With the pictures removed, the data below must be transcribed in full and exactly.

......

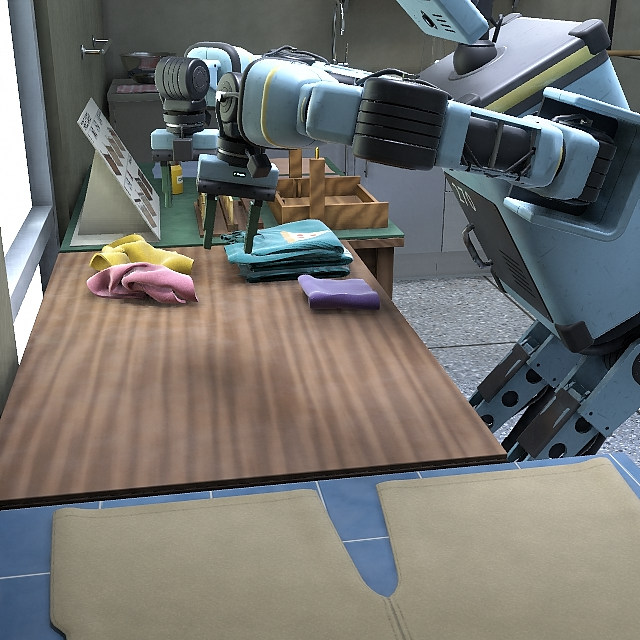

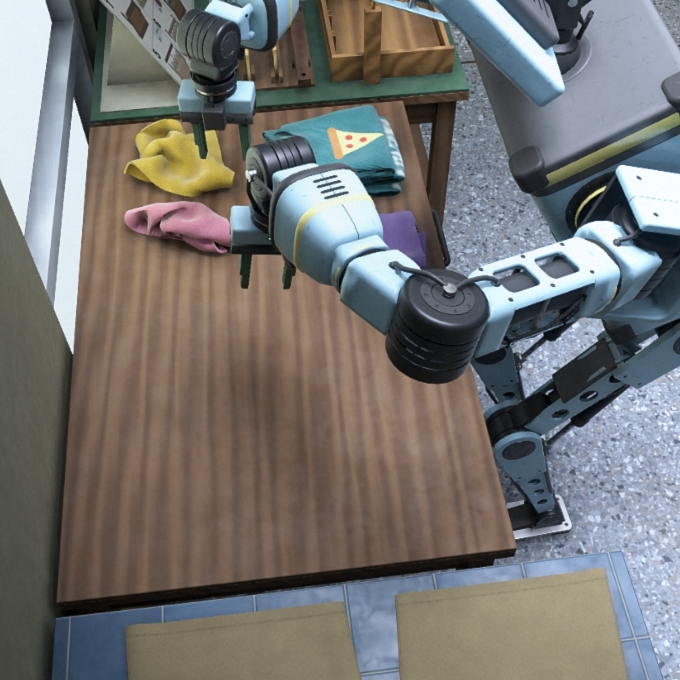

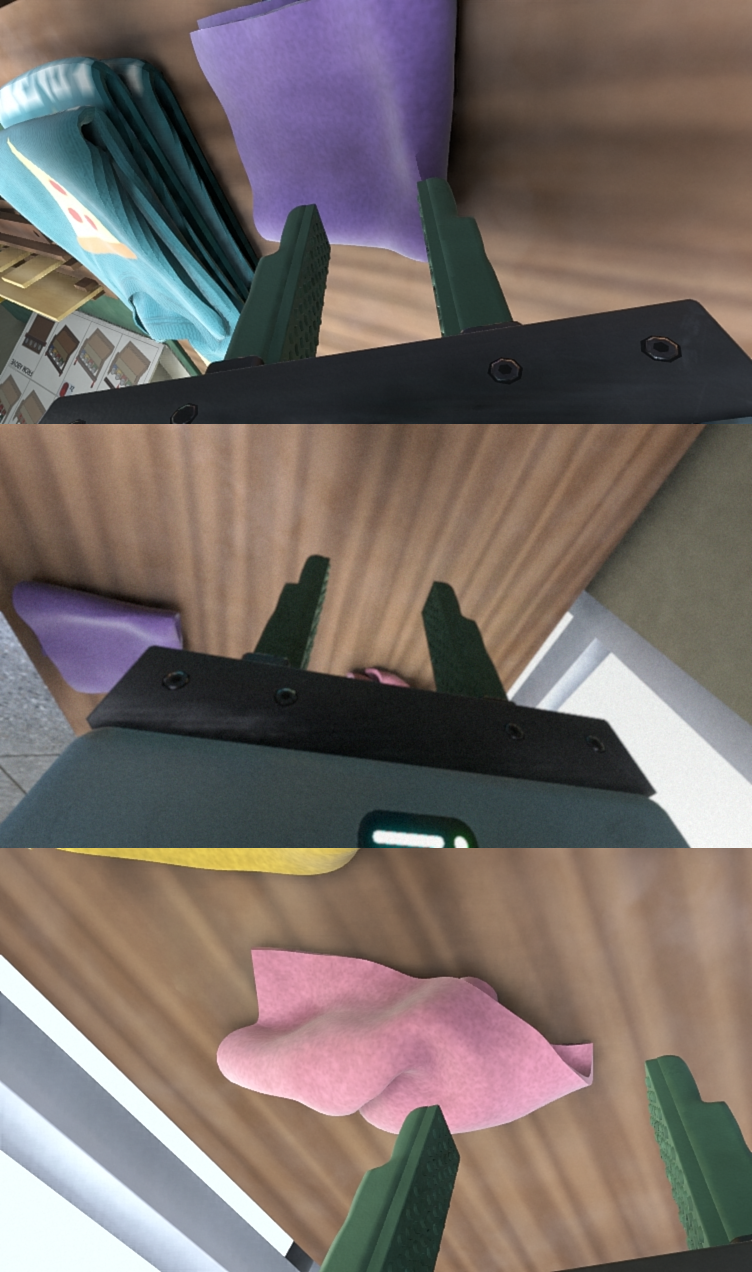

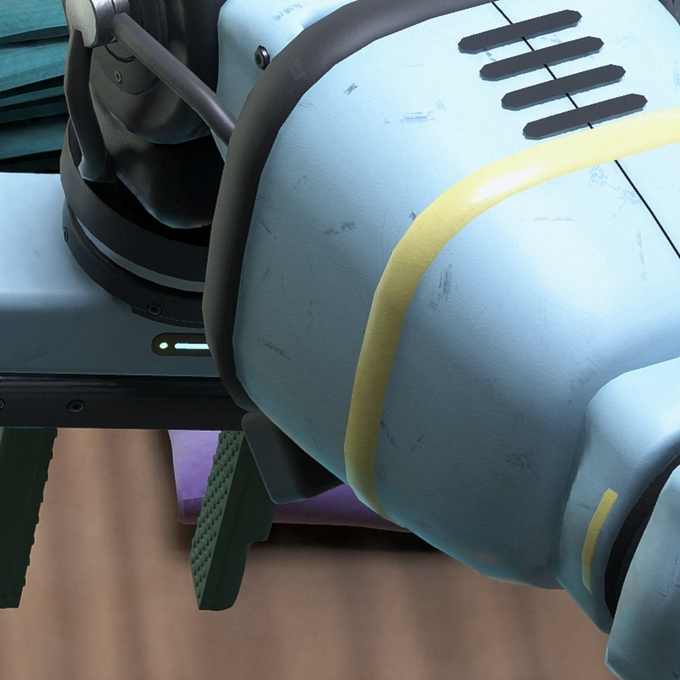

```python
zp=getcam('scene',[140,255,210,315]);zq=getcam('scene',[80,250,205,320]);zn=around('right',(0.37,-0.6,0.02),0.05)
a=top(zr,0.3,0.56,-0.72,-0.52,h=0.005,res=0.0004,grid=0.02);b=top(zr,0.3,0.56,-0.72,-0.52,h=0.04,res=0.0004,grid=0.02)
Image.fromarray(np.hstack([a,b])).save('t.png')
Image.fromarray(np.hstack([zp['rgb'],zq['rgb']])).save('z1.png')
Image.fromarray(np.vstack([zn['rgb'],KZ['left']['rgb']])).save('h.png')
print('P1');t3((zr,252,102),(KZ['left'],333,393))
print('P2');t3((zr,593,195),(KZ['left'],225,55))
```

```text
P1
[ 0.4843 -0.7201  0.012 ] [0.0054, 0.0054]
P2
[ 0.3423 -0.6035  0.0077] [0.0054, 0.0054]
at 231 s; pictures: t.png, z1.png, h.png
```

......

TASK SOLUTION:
```python
zp=getcam('scene',[140,255,210,315]);zq=getcam('scene',[80,250,205,320]);zn=around('right',(0.37,-0.6,0.02),0.05)
a=top(zr,0.3,0.56,-0.72,-0.52,h=0.005,res=0.0004,grid=0.02);b=top(zr,0.3,0.56,-0.72,-0.52,h=0.04,res=0.0004,grid=0.02)
Image.fromarray(np.hstack([a,b])).save('t.png')
Image.fromarray(np.hstack([zp['rgb'],zq['rgb']])).save('z1.png')
Image.fromarray(np.vstack([zn['rgb'],KZ['left']['rgb']])).save('h.png')
print('P1');t3((zr,252,102),(KZ['left'],333,393))
print('P2');t3((zr,593,195),(KZ['left'],225,55))
```

```text
P1
[ 0.4843 -0.7201  0.012 ] [0.0054, 0.0054]
P2
[ 0.3423 -0.6035  0.0077] [0.0054, 0.0054]
at 231 s; pictures: t.png, z1.png, h.png
```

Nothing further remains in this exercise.